Hundreds of residents fled the fighting, which followed days of shelling by government forces after a three-month truce collapsed in the area. Home to hundreds of Guard members and their families, the suburb extends to within a mile of the palace, the residence of President Bashar Assad, which overlooks the capital.
The government and its armed opponents blamed one another, each claiming that residents of the neighborhood, Qudsaya, had requested protection from the other side.
On the other side of the capital, in the suburb of East Ghouta, rebels celebrated their apparent downing of a helicopter, documented in dramatic videos of the craft losing its rotors, spinning to earth and exploding, and jubilant young men dragging its tail section behind a pickup truck.

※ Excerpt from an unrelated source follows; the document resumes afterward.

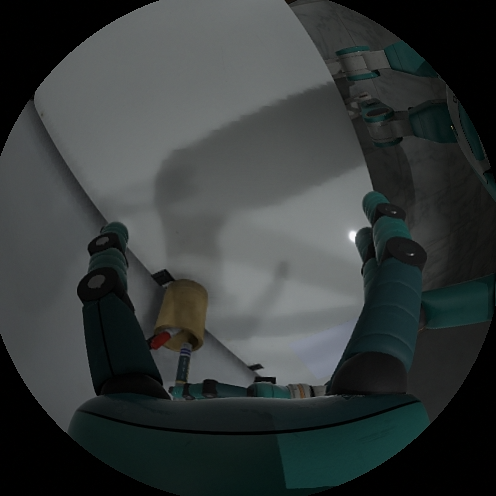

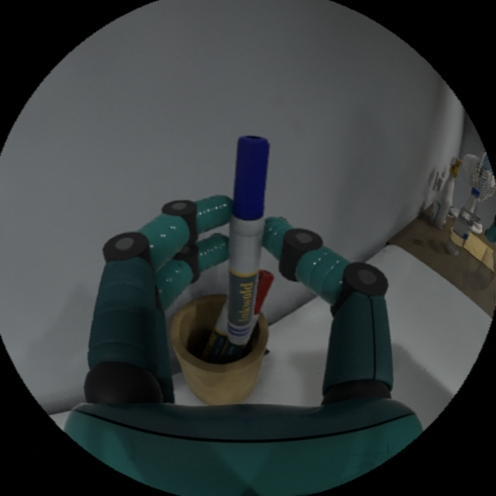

The fighting around Damascus came as anti-government activists reported a renewal of fierce army shelling of Homs, the central city that has long been a trouble spot for Assad. The shelling demonstrated that the government is still struggling to control the city, which it had declared insurgent-free eight months ago.
Meanwhile, fears of regional repercussions continued to build as Turkish artillery hit Syria for a third consecutive day after a Syrian mortar killed five Turkish civilians Wednesday.